We can create avoidance situations for even lower animals-- a grid with an electric shock. The animal is shocked, behaves as if it find the experience is unpleasant, and moves off the grid. If a planaria exhibits the same behavior, is it sentient? Does it suffer?

In vertebrates, we can make an association based on how like us the animal is. Dogs and cats are clearly sentient and conscious. They can apparently model other animals' behavior and change their own accordingly. It is, therefore, reasonable to presume if they can model other animal behaviors they can model their own-- a prerequisite, I think, for consciousness.

Anybody who's seen a dog suffer knows they're sentient.

But when we drop down to frogs, are they conscious? The electric shock test still holds so we can intuit they might have sentience. They exhibit some intelligence in their interactions with the world-- not much, but some. But are they conscious? Does that green frog over there know who it is? I suspect not.

Do ants and flies? Is suspect that not only are ants and flies not conscious but they maybe non-sentient as well. Ants might flee a noxious substance but do they do it out of pain or is this an avoidance circuit of some sort, devoid of actual feeling?

These are important questions as we start to create truly intelligent systems. I think consciousness derives from the mechanism in the brain that models the behavior of other agents. One way-- perhaps the only way earth organisms have created-- is to model oneself as interacting with those agents. I suspect here-- the modeling of oneself-- is the origin of the little homunculus inside that is consciousness.

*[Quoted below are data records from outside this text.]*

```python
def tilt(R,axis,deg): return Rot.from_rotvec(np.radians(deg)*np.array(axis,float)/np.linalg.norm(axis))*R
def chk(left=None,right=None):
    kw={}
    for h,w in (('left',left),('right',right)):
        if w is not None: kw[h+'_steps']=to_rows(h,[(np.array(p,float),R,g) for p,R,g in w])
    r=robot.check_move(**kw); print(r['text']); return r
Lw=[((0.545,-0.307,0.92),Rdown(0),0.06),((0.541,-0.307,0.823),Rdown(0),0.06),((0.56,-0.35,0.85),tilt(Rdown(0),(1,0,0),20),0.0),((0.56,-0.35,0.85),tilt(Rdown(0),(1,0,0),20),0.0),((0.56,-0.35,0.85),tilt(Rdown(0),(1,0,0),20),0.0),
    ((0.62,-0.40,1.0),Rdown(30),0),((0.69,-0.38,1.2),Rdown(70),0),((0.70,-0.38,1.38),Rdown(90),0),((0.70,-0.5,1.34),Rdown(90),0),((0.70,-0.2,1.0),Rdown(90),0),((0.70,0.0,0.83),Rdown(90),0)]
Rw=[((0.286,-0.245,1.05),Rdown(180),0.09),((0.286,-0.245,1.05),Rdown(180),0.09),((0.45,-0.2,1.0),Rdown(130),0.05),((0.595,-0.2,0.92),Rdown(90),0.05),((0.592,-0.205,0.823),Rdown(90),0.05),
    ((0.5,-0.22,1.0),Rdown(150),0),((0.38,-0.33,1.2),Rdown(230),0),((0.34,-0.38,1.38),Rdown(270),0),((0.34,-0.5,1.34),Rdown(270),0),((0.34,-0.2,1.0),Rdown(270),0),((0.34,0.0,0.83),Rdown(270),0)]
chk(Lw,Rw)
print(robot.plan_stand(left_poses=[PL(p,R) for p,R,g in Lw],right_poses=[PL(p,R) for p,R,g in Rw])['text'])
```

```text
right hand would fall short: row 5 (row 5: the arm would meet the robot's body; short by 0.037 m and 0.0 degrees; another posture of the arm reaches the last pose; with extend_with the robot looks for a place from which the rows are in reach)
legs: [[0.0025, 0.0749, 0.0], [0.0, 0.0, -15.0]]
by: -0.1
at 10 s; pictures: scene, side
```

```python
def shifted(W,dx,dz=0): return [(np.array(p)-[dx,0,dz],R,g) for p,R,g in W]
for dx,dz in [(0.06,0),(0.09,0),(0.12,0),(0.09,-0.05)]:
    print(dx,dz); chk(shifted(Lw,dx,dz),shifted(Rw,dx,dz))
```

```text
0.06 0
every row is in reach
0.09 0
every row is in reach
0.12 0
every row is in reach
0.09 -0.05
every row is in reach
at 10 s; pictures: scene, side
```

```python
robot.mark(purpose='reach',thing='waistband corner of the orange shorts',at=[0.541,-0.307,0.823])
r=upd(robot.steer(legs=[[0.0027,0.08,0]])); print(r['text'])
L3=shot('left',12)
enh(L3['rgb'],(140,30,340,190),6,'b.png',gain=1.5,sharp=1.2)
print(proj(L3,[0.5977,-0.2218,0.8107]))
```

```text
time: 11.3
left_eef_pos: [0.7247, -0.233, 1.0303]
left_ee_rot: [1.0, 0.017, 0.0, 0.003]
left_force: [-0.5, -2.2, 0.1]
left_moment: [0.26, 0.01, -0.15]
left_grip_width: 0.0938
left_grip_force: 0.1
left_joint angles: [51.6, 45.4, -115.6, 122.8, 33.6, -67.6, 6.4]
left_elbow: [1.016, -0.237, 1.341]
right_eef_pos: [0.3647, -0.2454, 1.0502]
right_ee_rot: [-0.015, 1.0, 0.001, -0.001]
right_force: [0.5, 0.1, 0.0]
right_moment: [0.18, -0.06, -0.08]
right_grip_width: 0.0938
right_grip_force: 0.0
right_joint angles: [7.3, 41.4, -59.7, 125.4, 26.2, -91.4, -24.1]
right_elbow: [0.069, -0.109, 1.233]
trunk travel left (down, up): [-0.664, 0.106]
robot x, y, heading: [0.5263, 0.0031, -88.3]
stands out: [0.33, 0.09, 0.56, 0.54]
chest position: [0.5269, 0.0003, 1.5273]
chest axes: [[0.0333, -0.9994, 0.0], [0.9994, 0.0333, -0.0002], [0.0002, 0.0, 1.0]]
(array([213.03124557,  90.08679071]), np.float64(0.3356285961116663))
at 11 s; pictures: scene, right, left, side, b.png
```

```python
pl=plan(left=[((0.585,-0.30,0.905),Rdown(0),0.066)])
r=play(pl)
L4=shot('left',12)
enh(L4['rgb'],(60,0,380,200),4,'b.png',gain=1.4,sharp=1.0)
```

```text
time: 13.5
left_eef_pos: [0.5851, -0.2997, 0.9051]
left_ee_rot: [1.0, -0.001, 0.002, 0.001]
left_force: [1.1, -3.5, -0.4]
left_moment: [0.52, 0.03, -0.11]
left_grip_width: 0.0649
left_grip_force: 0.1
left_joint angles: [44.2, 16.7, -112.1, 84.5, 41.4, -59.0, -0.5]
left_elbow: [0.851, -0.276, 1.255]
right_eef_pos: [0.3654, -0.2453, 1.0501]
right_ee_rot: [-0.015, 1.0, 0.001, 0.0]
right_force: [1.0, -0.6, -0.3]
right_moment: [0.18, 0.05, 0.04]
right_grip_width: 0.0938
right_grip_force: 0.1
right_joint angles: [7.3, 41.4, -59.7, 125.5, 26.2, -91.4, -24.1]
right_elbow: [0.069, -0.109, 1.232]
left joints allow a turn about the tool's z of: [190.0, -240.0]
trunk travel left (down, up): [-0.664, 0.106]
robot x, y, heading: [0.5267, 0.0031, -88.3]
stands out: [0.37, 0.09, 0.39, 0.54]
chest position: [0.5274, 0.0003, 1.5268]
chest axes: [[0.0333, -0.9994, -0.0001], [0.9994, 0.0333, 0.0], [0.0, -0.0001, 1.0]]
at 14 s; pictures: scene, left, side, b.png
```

It is a common trope in SF that systems of sufficient complexity become conscious. Sometimes they become sentient as well. Neither of these propositions is inevitable or even likely. I think consciousness in organisms was selected for just like any other phenotype. Therefore, it derives from an organism's heritage and has value that is then supported at significant cost. The human brain uses up to 20% of the calories absorbed by the organism. It is unreasonable for that 20% to be preserved if it is merely a parasitical accident.

We must be prepared for artificial intelligences that have no consciousness or sentience. Or AIs that have only consciousness. Or have only sentience. Humans in their design select for intelligent systems. We like smart cars, phones and airplanes.

The Human Brain Project has, as part of its research, the full simulation of human brains in silicon. Other animals will also be modeled. Is a rat modeled in silicon sentient? Does it suffer?

I think that's likely.

Is a human brain modeled in silicon conscious? I think that's likely as well.

In 2014, the K supercomputer was used to model 1 second of human brain activity. It took 40 minutes and modeled only 1% of the actual neuron and synapse population. What is 1% of a human being? Is it enough to experience consciousness and sentience? Was that one second an eternity of pain for the equivalent of a severely coginitively impared human being?

Forget our moral obligations to an AI, what are our moral obligations to a simulated human being? A simulated dog?